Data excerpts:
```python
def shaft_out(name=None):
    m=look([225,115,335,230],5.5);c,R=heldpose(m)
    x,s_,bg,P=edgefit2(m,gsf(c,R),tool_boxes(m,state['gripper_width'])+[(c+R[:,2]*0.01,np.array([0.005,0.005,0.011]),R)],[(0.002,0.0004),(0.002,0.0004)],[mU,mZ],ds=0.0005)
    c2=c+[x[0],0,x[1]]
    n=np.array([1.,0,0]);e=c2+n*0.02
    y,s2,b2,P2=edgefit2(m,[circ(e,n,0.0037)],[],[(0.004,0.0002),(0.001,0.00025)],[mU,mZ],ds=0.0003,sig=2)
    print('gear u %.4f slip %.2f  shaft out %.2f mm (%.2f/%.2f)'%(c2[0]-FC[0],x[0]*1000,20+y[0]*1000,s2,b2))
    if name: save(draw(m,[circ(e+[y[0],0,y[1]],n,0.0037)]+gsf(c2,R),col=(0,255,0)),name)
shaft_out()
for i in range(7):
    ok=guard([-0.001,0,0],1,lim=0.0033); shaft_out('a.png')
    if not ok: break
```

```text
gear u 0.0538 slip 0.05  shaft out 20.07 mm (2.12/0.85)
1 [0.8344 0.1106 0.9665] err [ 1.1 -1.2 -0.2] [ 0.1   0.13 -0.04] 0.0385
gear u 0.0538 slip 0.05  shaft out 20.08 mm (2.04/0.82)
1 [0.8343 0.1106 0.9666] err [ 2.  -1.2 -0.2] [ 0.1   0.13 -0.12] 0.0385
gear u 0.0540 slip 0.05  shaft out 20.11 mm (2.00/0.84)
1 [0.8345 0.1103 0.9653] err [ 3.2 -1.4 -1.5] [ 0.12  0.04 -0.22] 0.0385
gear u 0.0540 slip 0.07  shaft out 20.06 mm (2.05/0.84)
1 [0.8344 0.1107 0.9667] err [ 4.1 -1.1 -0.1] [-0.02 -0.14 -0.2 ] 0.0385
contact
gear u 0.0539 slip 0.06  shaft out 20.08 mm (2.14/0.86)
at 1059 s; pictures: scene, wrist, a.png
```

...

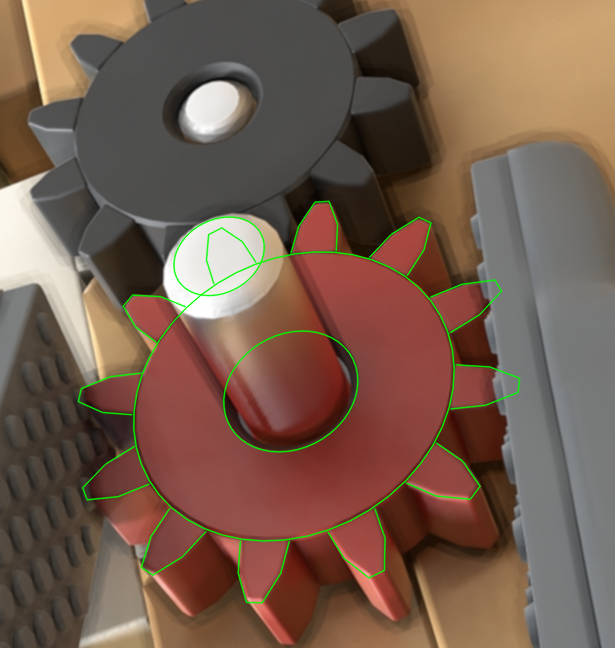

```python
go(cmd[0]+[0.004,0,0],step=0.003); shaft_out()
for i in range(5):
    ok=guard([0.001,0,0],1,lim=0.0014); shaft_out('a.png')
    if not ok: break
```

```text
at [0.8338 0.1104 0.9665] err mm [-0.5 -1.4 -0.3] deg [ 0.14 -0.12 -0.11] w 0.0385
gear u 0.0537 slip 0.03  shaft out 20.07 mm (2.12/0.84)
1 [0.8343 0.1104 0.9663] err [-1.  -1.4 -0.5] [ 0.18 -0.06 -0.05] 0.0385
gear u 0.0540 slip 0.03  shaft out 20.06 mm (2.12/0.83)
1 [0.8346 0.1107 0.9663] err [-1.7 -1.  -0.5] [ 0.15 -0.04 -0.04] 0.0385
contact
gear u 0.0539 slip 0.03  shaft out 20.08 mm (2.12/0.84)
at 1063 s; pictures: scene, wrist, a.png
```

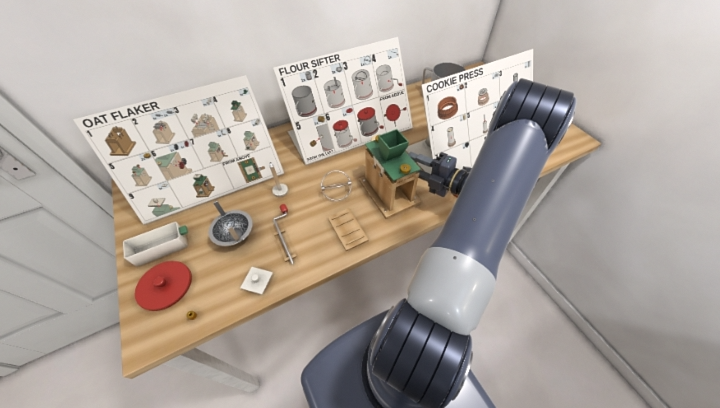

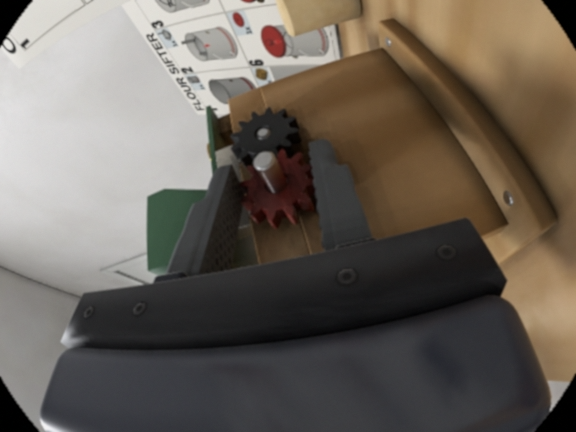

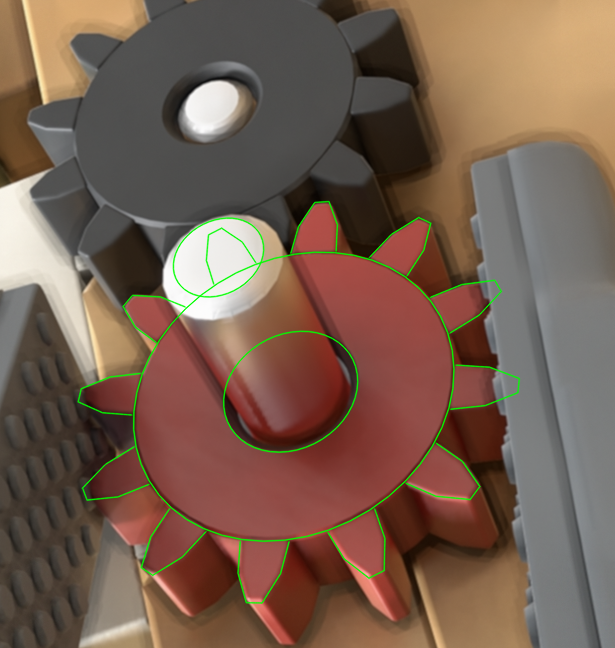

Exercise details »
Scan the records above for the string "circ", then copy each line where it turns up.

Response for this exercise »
    y,s2,b2,P2=edgefit2(m,[circ(e,n,0.0037)],[],[(0.004,0.0002),(0.001,0.00025)],[mU,mZ],ds=0.0003,sig=2)
    if name: save(draw(m,[circ(e+[y[0],0,y[1]],n,0.0037)]+gsf(c2,R),col=(0,255,0)),name)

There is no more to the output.